MLR Institute of Technology
- Other name: MLRIT
- Type: Private engineering college
- Established: 2005 (Autonomous)
- Accreditation: NBA and NACC
- Chairman: Marri Laxman Reddy
- Principal: K. Srinivas Rao
- Head: V. Radhika Devi
- Location: Dundigal Police Station Road, Hyderabad, Hyderabad, Telangana, 500 043, India
- Campus: 10 acres (4.0 ha); Urban;
- Language: English
- Website: mlrit.ac.in

= MLR Institute of Technology =

University in Telangana, India

MLR Institute of Technology (MLRIT) is an Indian private higher education college. The institution was started in 2005 in located in Hyderabad, Telangana, India. It was granted autonomous status by University Grants Commission in 2015. It is accredited by the National Board of Accreditation and the National Assessment and Accreditation Council.

== History ==
The MLR Institute of Technology is a private higher education facility that was established in 2005. It is a unit of the Marri Laxman Reddy Group of Institutions. Marri Laxman Reddy is its founding chairman. It was granted autonomy status by University Grants Commission in 2015.

In 2020, Mahatma Gandhi National Council of Rural Education, the Department of Higher Education, and the Government of India recognized the institute as a Social Entrepreneurship, Swachhta, and Rural Engagement Cell (SES REC) for the services it provided during the COVID-19 pandemic. The award citation noted, "The institution has successfully framed the SES REC Action Plan and constituted ten working groups for improving facilities in the campus and the community adopted villages in the areas of sanitation and hygiene, waste management, water management, energy conservation and greenery."

In 2025, the institute formed a partnership with the University of Oklahoma in Norman, Oklahoma, US, for collaborative research.

== Campus ==
The MLR Institute of Technology is located on Dundigal Police Station Road in Hyderabad, Telangana, India. It consists of 10 acre. Its buildings include research centres, laboratories, a library, a canteen, hostel accommodations, and an infirmary. In 2025, the institute opened new athletic facilities, including athletics track, and basketball courts, a football ground, and volleyball courts. Bus service is available for local transportation.

The institute also has a technology business incubation centre at Laxman Reddy Avenue in Ranga Reddy.

== Academics ==

=== Academic programs ===
MLR Institute of Technology offers undergraduate and postgraduate degrees. Its four-year degree Bachelor of Technology is awarded in nine disciplines:
- Department of Aeronautical Engineering
- Department of Computer Science and Engineering (Artificial Intelligence & Machine Learning)
- Department of Computer Science and Engineering (CSE)
- Department of Computer Science and Engineering (Cyber Security)
- Department of Computer Science and Engineering (Data Science)
- Department of Electronics and Communication Engineering (ECE)
- Department of Information Technology (IT)
- Department of Mechanical Engineering (ME)
- Department of Electrical and Electronics Engineering (EEE)
In addition, the institute offers courses through the Department of Computer Science & Information Technology, the Department of Mathematics and Humanities, the Department of Physical Education, and the Department of Research and Development.

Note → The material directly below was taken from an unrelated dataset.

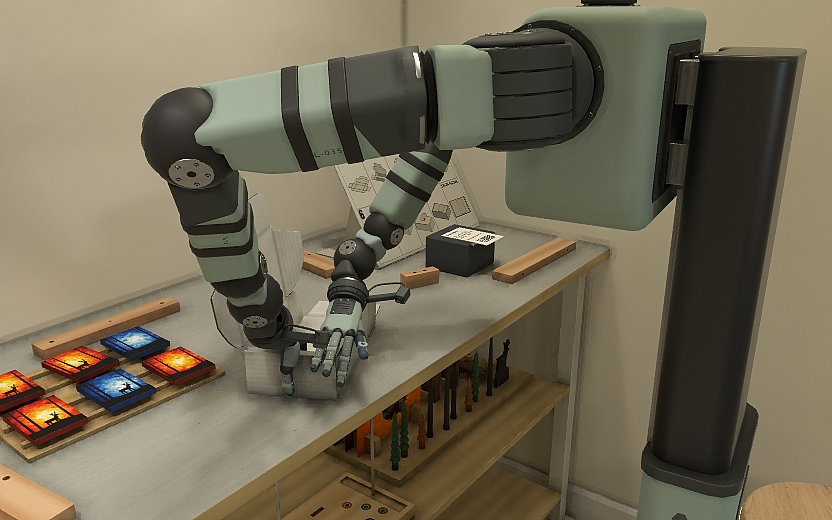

The MLR Institute of Technology has a technology business incubation centre that is recognized under India's National Initiative for Developing and Harnessing Innovations (NIDHI) and the Atal Innovation Mission (AIM). The institute has a memorandum of understanding with Institute of Electrical and Electronics Engineers and has associations or memorandum of understanding with companies that assist in training students at a professional level, including IBM, Microsoft, Tata Advanced Systems, National Instruments, and Dassault Systèmes.

MLR Institute of Technology uses Active Learning Strategies as its instructional approach, which includes flipped classrooms, think-aloud pair problem solving, in-class teams, group writing assignments, and collaborative learning.

=== Faculty ===
Dr. V. Radhika Devi is the head of the MLR Institute of Technology. Its principal is Dr K Srinivas Rao.

=== Students ===
In the 2025–2026 academic year, the student population was 62 percent male and 38 percent female. The prior year, 71 percent of the students were from Telangana, and 29 percent were from other states of India.

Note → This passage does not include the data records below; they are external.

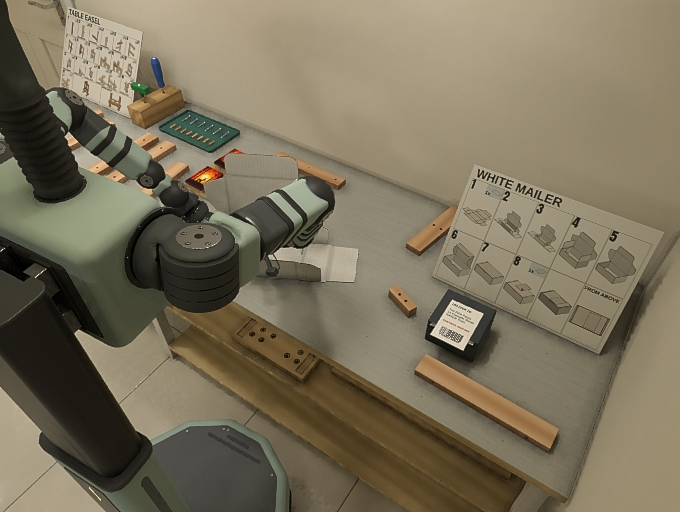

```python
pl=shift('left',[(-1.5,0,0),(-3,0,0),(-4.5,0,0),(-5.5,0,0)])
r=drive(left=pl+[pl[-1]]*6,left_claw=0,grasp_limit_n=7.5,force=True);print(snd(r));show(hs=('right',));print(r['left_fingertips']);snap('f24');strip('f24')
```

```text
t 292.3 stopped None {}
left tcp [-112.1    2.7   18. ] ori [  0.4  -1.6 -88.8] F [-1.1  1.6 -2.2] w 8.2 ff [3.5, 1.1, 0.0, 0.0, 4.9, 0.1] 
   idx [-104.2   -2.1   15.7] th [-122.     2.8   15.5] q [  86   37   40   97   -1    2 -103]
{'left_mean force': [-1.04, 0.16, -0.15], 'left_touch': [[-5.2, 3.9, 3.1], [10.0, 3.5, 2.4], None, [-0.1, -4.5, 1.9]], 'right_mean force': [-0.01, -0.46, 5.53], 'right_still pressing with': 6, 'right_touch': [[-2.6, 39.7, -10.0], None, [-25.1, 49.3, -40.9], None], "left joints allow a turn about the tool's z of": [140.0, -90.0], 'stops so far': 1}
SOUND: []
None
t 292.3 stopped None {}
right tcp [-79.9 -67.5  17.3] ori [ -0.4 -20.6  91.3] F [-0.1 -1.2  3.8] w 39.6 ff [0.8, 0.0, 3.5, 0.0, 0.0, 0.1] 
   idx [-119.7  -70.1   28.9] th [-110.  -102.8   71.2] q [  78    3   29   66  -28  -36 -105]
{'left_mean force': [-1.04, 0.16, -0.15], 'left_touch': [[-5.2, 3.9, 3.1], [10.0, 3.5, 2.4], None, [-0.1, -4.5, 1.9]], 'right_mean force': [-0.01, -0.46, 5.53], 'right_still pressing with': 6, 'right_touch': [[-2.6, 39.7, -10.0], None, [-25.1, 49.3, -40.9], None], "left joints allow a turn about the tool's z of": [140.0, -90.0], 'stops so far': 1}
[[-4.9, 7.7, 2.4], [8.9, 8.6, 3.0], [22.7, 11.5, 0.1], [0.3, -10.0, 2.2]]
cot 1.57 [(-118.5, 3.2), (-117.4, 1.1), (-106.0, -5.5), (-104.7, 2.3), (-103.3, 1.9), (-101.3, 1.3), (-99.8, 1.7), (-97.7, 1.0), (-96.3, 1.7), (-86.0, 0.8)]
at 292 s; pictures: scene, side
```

Between its first graduating class in 2009 and 2025, MLR Institute of Technology has graduated 11,006 students.

=== Accreditation ===
The MLR Institute of Technology is accredited by the National Board of Accreditation (NBA) and the National Assessment and Accreditation Council (NAAC). It is also approved by the All India Council for Technical Education.

=== Rankings ===
The National Institutional Ranking Framework (NIRF) ranked the MLR Institute of Technology between 201 and 300 in the engineering programs for 2025.

== Admissions ==
The minimum criterion for admission into the MLR Institute of Technology is 50 percent marks in the Intermediate/10+2 Examination. Students are admitted primarily based on their ranks in the Common Entrance Test EAMCET, held by the JNTUH, Telangana every year.